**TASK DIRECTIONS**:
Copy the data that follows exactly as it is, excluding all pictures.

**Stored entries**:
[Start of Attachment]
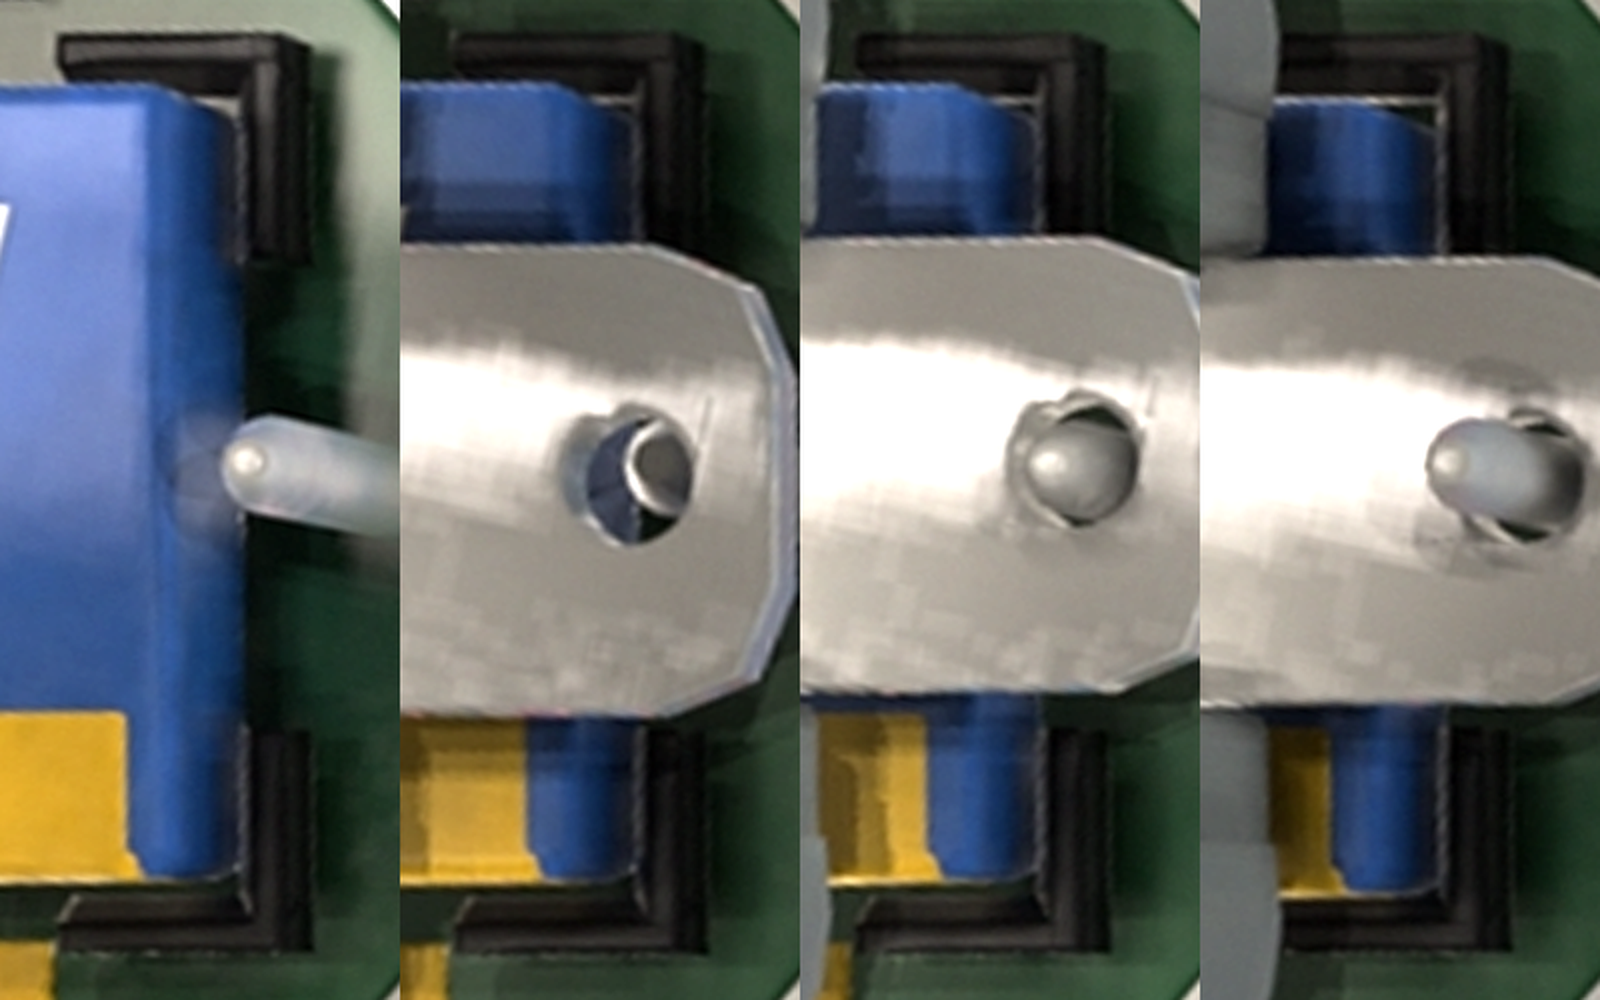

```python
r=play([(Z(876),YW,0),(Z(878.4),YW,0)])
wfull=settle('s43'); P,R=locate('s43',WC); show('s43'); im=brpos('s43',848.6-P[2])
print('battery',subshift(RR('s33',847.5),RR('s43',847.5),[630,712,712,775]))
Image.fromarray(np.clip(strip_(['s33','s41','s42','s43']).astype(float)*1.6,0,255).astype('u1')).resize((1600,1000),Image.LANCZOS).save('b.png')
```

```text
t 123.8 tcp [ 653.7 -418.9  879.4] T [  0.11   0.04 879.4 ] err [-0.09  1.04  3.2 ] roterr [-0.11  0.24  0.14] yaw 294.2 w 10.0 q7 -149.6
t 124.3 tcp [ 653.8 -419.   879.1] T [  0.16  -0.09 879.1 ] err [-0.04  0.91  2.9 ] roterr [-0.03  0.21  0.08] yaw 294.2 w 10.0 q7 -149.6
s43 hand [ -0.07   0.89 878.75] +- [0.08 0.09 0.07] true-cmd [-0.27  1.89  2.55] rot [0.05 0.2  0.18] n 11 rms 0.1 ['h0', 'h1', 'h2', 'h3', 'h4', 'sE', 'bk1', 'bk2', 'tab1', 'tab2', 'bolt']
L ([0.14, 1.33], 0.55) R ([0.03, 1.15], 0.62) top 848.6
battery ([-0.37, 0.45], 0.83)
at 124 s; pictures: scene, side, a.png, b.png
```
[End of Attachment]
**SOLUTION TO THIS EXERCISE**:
```python
r=play([(Z(876),YW,0),(Z(878.4),YW,0)])
wfull=settle('s43'); P,R=locate('s43',WC); show('s43'); im=brpos('s43',848.6-P[2])
print('battery',subshift(RR('s33',847.5),RR('s43',847.5),[630,712,712,775]))
Image.fromarray(np.clip(strip_(['s33','s41','s42','s43']).astype(float)*1.6,0,255).astype('u1')).resize((1600,1000),Image.LANCZOS).save('b.png')
```

```text
t 123.8 tcp [ 653.7 -418.9  879.4] T [  0.11   0.04 879.4 ] err [-0.09  1.04  3.2 ] roterr [-0.11  0.24  0.14] yaw 294.2 w 10.0 q7 -149.6
t 124.3 tcp [ 653.8 -419.   879.1] T [  0.16  -0.09 879.1 ] err [-0.04  0.91  2.9 ] roterr [-0.03  0.21  0.08] yaw 294.2 w 10.0 q7 -149.6
s43 hand [ -0.07   0.89 878.75] +- [0.08 0.09 0.07] true-cmd [-0.27  1.89  2.55] rot [0.05 0.2  0.18] n 11 rms 0.1 ['h0', 'h1', 'h2', 'h3', 'h4', 'sE', 'bk1', 'bk2', 'tab1', 'tab2', 'bolt']
L ([0.14, 1.33], 0.55) R ([0.03, 1.15], 0.62) top 848.6
battery ([-0.37, 0.45], 0.83)
at 124 s; pictures: scene, side, a.png, b.png
```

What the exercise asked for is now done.